Jihyun Park is one of these rare survivors. Twice she left the land of the ‘socialist miracle’ to flee famine and dictatorship.
By the age of 29 she had already witnessed a lifetime of suffering. Family members had died of starvation; her brother was beaten nearly to death by soldiers. Even smiling and laughing was discouraged.
The first time she ran, she was forced abandon her father on his deathbed – crossing the border under a hail of bullets. In China she was sold to a farmer, with whom she had a son, before being denounced and forcibly returned to North Korea.
Six months later guards abandoned her, injured, outside a prison camp. She recovered and returned China to seek her son, now six, before attempting to navigate the long, hard road through the Gobi Desert and into Mongolia.

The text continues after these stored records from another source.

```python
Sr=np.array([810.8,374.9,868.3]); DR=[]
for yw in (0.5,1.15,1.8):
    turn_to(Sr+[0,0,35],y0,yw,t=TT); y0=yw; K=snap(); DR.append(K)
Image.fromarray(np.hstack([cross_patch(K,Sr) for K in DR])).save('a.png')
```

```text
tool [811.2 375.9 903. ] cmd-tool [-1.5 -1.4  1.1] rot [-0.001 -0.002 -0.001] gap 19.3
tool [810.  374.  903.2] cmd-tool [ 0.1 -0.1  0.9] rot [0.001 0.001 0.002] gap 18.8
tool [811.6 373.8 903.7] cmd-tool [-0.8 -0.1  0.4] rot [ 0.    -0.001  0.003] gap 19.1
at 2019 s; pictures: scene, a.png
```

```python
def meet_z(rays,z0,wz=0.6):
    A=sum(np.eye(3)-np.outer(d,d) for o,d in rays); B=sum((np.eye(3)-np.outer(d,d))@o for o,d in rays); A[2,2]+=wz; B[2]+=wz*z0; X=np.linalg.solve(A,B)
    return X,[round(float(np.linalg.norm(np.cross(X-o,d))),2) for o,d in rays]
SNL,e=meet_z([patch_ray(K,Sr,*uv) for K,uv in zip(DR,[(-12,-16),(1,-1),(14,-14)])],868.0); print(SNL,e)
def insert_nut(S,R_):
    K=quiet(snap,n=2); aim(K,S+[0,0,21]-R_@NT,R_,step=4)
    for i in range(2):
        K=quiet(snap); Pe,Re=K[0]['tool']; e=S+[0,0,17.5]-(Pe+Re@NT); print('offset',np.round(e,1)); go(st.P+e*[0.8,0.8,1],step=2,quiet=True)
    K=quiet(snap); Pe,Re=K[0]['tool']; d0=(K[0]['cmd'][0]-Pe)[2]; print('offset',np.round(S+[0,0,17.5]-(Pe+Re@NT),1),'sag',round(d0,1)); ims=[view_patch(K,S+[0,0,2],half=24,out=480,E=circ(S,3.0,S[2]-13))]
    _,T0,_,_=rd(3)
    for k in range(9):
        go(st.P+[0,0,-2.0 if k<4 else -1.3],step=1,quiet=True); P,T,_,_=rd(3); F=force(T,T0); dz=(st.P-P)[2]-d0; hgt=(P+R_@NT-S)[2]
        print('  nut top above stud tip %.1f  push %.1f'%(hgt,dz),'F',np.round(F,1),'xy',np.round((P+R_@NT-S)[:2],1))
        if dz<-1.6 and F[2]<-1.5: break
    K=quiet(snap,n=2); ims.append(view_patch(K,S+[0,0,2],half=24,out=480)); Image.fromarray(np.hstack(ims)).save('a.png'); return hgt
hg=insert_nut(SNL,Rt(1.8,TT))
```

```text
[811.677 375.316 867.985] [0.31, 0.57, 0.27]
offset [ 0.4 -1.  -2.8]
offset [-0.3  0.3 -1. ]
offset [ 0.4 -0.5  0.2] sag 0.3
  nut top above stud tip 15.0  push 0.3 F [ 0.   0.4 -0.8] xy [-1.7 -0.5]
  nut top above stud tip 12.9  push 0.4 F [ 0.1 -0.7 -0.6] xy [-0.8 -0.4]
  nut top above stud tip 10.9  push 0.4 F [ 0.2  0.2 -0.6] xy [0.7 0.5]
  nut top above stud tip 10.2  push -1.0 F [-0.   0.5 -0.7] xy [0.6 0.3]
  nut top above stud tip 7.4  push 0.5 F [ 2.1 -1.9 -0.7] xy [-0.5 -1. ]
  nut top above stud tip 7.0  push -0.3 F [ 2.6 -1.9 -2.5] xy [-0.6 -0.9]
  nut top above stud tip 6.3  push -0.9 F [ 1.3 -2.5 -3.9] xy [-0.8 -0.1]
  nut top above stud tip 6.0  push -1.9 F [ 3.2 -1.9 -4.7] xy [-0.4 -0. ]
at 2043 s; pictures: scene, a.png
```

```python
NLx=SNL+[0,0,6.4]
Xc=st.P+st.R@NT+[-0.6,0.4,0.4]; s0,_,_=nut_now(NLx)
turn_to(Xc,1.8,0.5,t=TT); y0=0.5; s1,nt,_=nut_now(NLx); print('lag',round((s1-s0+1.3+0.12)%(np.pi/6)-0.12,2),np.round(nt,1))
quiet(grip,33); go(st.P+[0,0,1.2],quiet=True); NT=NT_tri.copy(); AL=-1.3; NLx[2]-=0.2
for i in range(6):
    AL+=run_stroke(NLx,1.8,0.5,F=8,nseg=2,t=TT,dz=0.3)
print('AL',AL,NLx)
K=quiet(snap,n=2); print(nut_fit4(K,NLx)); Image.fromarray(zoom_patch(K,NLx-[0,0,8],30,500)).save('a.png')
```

Clear-eyed and resolute, Jihyun’s extraordinary story reveals a Korea far removed from the talk of nuclear weapons and economic sanctions. She remains sanguine despite the hardship. Recalling life’s tiny pleasures even at her darkest moments, she manages to instill her tale with incredible grace and humanity.
Beautifully written with South Korean compatriot Seh-lynn Chai, this compelling book offers a stark lesson in determination, and ultimately in the importance of asylum.
Editor's Note
Celeb book club pick…
Escaping from North Korea once is a herculean task, yet Park managed to escape twice, finally settling down in London. Her story, written in collaboration with South Korean Seh-lynn Chai, is a grim look at the reality of life in North Korea, and the large price that has to be paid to escape. Singer Amerie picked this “harrowing read but also a hopeful one” for her book club.
Jihyun Park
Jihyun Park was born in Chongjin, North Korea, in 1968. She experienced acute poverty, famine, illness, and intimidation. She first escaped at the age of 29. After her second escape from North Korea, with the help of the UN, she was granted asylum seeker status in 2008 and moved to Bury, Greater Manchester, where she lives with her husband Kwang and three children. She has been outreach and project officer at the European Alliance for Human Rights in North Korea and is a human rights activist.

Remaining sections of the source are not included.